AOphthalmology and Medical Genetics, BOphthalmology, CMedical Genetics, 1University of Alberta, Edmonton, Alberta, Canada
2Developmental Biology Unit, UCL Institute of Child Health, London, United Kingdom
Commercial Relationships: B. Chanda, None; M. Asai-Coakwell, None; J.C. Sowden, None; M.A. Walter, None; O.J. Lehmann, None.
Support: CIHR, AHFMR, CRC
Purpose:Determining the causation of chromosome 6p25 copy number variations (CNVs) that underlie Axenfeld Rieger Syndrome (ARS), is expected to elucidate the genesis of an important pediatric glaucoma subtype, and facilitate molecular diagnostic testing.
Methods:Array comparative genome hybridization was undertaken to localize the breakpoints in the largest ARS pedigree collection worldwide with 6p25 CNVs, prior to long range PCR. Some 240 primer pairs were used to amplify breakpoint-spanning junctional fragments with sequencing and in silico analyses employed to determine the genomic architecture of the regions flanking the breakpoints.

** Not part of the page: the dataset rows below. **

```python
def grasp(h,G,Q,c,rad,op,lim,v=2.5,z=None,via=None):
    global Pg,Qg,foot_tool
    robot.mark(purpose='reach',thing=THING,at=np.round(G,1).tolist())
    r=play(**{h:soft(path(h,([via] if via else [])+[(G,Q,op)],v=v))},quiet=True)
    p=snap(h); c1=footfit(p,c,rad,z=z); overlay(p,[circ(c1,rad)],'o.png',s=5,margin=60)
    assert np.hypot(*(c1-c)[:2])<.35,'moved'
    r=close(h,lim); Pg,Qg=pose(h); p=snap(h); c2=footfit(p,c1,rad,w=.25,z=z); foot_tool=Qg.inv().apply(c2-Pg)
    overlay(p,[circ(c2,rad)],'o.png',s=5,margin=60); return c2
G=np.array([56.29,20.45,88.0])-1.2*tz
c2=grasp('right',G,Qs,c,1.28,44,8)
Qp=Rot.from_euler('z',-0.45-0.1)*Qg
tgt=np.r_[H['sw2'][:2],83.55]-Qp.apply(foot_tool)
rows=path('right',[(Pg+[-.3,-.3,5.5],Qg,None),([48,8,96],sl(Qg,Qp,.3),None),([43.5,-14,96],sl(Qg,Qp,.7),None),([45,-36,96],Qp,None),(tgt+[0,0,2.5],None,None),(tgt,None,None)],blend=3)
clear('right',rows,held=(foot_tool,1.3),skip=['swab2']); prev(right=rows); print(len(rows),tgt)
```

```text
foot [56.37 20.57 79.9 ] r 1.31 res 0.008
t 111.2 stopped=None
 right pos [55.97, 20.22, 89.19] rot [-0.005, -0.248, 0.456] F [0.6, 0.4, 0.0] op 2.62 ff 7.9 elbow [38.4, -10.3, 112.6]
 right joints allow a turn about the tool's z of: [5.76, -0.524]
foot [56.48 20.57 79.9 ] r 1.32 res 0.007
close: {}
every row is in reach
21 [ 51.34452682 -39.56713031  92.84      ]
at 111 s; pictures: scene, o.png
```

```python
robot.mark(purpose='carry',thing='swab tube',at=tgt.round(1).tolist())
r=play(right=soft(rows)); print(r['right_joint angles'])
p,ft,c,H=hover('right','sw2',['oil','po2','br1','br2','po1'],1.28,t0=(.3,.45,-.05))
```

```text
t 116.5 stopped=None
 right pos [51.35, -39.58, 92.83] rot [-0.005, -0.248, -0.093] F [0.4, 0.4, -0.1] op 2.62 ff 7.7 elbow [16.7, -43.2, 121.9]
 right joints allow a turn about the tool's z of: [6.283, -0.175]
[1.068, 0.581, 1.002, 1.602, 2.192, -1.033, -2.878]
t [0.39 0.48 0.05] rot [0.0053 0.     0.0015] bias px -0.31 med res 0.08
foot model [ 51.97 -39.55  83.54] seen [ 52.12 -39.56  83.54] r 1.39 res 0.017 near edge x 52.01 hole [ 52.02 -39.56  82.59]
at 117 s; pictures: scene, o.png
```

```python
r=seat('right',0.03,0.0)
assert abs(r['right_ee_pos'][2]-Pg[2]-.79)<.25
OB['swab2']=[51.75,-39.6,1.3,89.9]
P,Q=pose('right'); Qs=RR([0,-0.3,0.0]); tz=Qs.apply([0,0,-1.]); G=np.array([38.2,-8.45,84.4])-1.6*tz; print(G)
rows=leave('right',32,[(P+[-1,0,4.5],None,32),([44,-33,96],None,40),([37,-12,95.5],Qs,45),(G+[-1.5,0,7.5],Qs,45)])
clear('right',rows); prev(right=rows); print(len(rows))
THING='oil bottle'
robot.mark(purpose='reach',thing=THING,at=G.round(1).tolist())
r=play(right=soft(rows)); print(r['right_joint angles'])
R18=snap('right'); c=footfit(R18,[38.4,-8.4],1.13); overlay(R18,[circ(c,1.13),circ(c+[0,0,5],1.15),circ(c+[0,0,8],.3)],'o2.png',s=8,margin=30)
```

Results:The 6p25 CNVs extent were determined at the base pair level in all pedigrees [duplication: # 1-2: 492kb, # 3-6: 480kb, #7: 512kb; deletion: #8: 1216kb and #9: 30kb; ring chromosome #10: 2257kb deletion]. Haplotype analysis confirmed the existence of founder effects with just five unique segmental rearrangements (3 duplications, 2 deletions) identified. In all segmental duplications, a head to tail orientation of duplicons with insertion or deletion of nucleotides were found. In segmental deletion pedigree #8, an unusually large (367bp) novel insert was identified with no significant homology to any known genomic sequences. The forkhead box transcription factor, FOXC1, was the only gene to be encompassed in all 6p25 CNVs. A mechanistic spectrum involving non-allelic homologous recombination (NAHR) and non-homologous end joining (NHEJ), was observed in all pedigrees, with evidence of a novel mechanism in one pedigree.
Conclusions:Characterization of the 6p25 CNVs revealed constant involvement of FOXC1. Their non-recurrent nature, with differing degrees of NAHR & NHEJ in an autosome, extends the range and complexity associated with chromosomal rearrangements. The novel genomic architecture observed in pedigree #8 is compatible with a DNA replication based mechanism that broadens the means by which CNVs are known to occur. From the clinical perspective, identification of a small number of common rearrangements that underlie a substantial portion of ARS, facilitates molecular diagnostic testing with scope for genotype-phenotype correlation and predicting clinical outcome.